As I am sure everyone here must have heard by now, one of the latest “hot” food trends is the Palaeolithic Diet (also known as the Paleo, Caveman, Stone Age and Hunter-Gatherer Diet).The idea originally started in the 1970s with gastroenterologist Walter L Voegtlin,and has gained a lot of momentum these days. Voegtlin noted that the caveman diet was like that of a carnivore, mostly fats and protein with small amounts of carbohydrates, and strangely considered that this was the most healthful diet for humans. Prescribed foods include meats, fish, seafood, fruits, vegetables, oils, seeds and nuts. The diet bans dairy products, cereal grains, legumes, potatoes,.processed foods and refined sugars.(Also no alcohol is allowed. In other words, this is a pre-agricultural diet.
The principle behind this regime is that we should eat only natural, organic, unprocessed food as far as possible. Well, so far, so good – I am sure we would all endorse that. But it also stipulates a ton of meat! The devotees of this diet claim that since humans have evolved from hunter-gatherers, our systems are no longer in tune with the modern diet which results from agriculture. Apparently we should mimic the eating habits of our Palaeolithic ancestors, who existed over 20 000 years ago as nomads in the wilderness. I find this nutritional theory highly amusing – is what prehistoric peoples did a good model for how we should live today?
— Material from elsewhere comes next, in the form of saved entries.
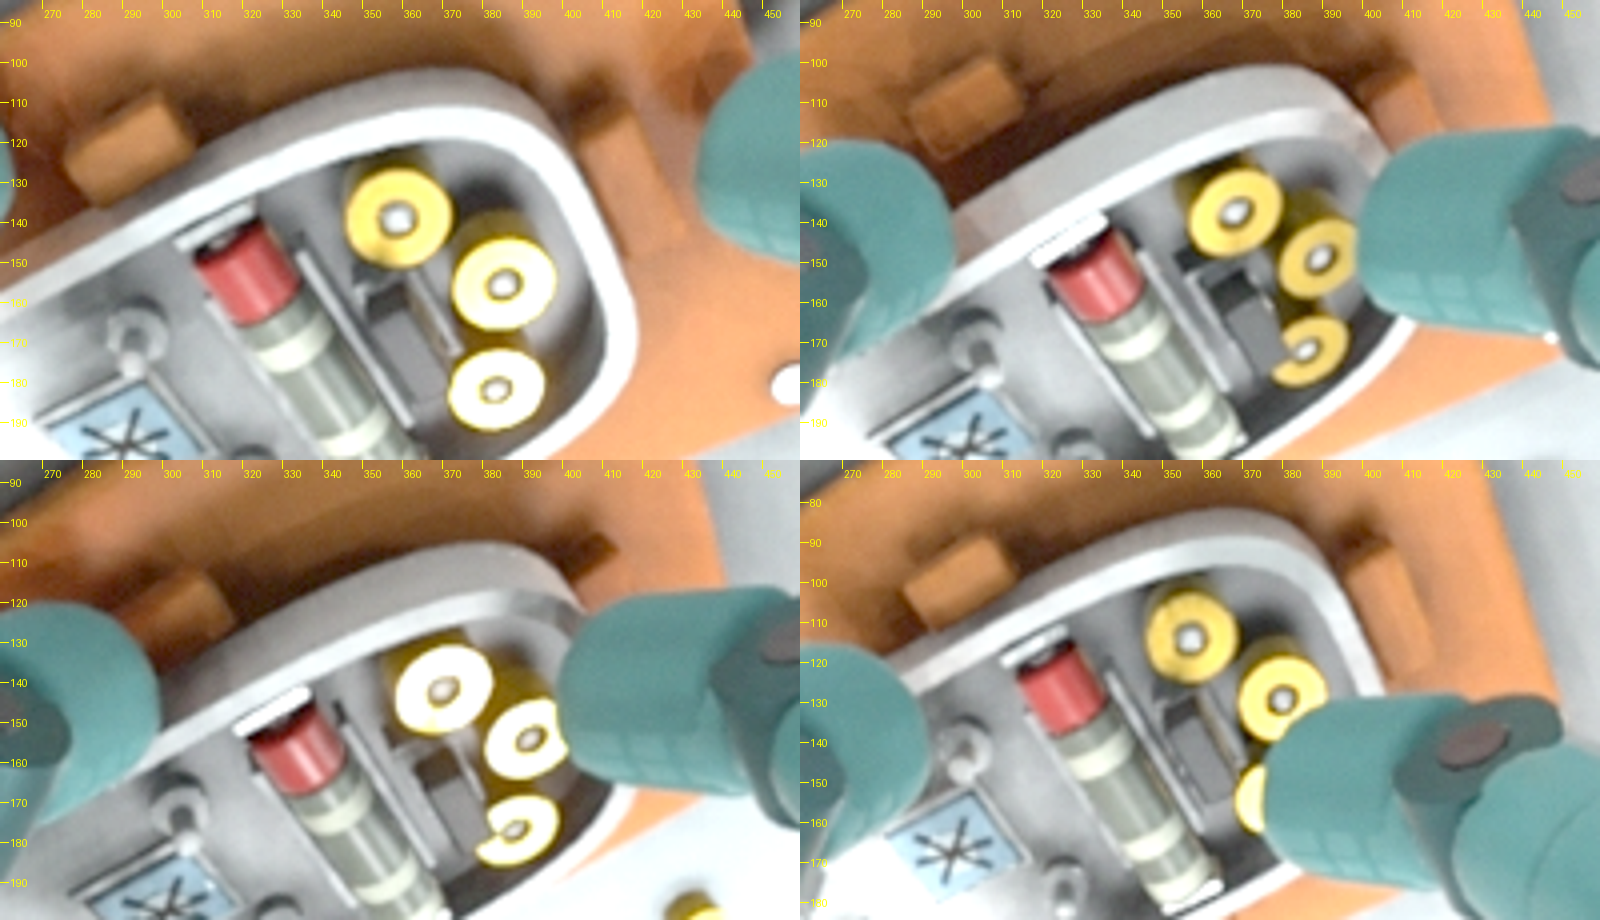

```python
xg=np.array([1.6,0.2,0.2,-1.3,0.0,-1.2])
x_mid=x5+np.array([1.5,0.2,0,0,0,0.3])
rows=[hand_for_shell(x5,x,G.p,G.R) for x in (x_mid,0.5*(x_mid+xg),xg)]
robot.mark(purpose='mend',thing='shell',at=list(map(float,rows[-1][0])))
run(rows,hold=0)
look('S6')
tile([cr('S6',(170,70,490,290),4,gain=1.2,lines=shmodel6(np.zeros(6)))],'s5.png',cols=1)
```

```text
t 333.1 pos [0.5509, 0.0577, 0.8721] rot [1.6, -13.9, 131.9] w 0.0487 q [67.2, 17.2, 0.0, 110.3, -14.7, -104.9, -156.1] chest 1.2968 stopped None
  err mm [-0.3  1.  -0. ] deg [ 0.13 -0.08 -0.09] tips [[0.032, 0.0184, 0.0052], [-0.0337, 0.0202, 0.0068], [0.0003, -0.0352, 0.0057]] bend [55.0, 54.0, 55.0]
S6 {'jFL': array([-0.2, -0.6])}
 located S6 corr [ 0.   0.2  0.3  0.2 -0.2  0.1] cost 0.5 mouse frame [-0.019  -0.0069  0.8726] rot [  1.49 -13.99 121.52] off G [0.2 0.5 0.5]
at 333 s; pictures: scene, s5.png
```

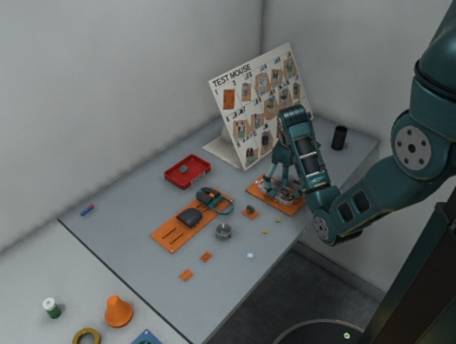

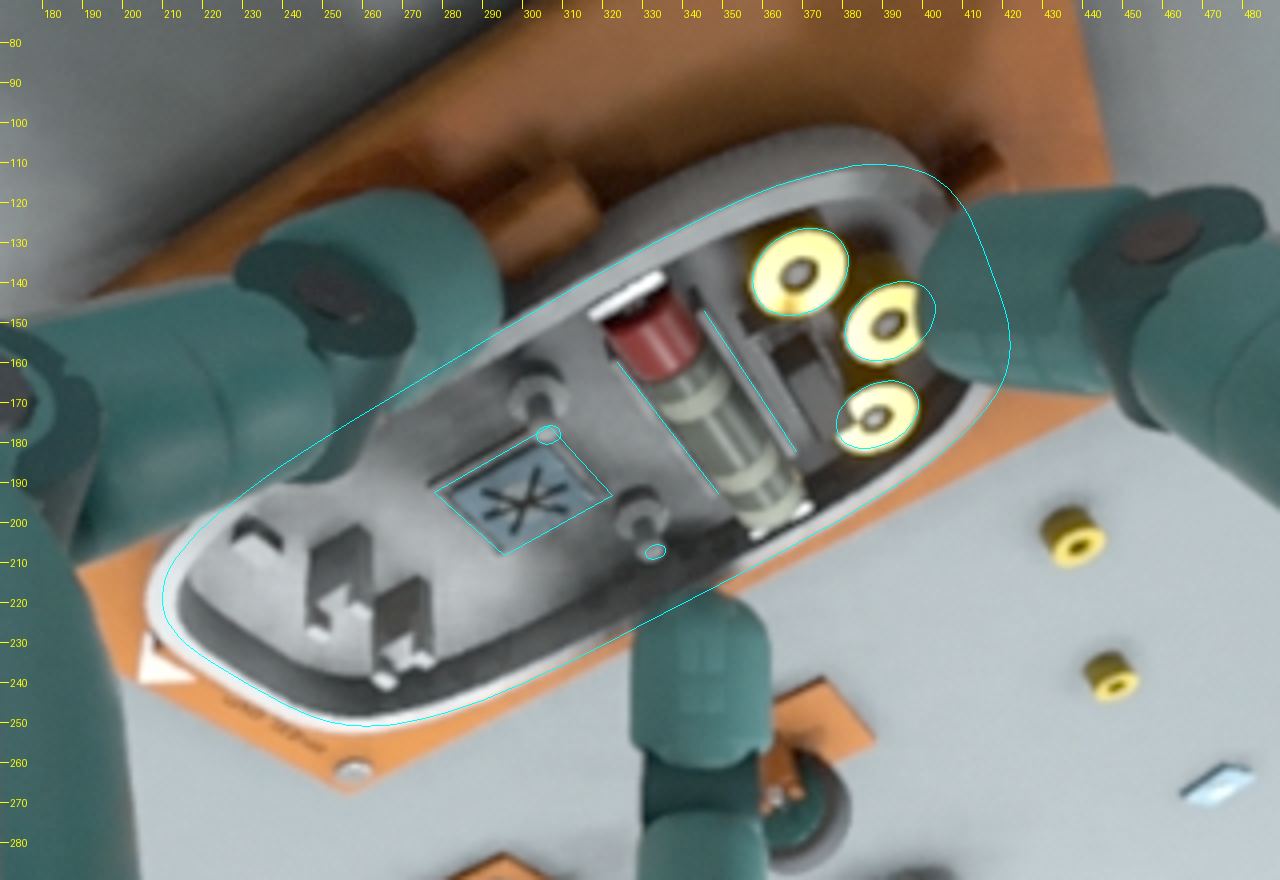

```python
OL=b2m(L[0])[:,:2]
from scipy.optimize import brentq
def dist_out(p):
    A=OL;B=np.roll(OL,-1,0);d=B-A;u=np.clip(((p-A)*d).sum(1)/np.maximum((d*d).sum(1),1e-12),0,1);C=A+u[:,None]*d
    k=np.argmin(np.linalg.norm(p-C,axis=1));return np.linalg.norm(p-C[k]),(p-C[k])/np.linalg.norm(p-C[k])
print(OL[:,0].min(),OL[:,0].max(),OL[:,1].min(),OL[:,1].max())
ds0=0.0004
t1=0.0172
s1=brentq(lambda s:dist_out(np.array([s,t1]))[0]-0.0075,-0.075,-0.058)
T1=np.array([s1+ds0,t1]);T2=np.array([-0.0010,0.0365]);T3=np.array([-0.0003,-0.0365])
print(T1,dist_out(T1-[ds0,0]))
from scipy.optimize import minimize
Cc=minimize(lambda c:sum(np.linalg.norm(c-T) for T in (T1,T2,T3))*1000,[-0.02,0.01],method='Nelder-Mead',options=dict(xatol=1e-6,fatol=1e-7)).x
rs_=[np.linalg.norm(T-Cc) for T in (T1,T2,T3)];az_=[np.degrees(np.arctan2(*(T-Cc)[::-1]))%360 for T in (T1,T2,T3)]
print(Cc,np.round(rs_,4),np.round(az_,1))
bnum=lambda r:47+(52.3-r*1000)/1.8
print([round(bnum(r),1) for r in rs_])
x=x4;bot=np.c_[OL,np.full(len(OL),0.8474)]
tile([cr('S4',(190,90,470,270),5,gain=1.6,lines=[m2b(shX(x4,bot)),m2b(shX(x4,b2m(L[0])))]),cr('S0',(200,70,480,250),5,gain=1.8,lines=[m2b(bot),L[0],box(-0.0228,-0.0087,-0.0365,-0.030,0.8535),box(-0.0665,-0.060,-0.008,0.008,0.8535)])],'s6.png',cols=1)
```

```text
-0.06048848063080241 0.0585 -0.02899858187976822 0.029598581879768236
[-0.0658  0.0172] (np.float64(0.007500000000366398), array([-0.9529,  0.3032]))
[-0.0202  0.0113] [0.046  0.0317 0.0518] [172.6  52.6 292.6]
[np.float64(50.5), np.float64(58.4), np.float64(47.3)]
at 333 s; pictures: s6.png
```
Should we all live in caves as well, and have none of the trappings and comforts of modern life?
One way in which this diet may be healthy is that the historical Paleos had to endure periods of famine out of necessity, and it is actually beneficial for us to fast intermittently, to give our systems a break. However the modern Paleos don’t do that! What they do is greatly restrict foods which are a product of modern farming. So besides only prescribing natural unprocessed foods, the Paleos eschew dairy, as this comes from modern farming practices. I can't fault them there – dairy products are generally not very healthy, notwithstanding all the cruelty involved in this particular industry. It appears that only around 35% of the world's population can metabolise dairy products, and I am sure it is significant that this is a minority figure.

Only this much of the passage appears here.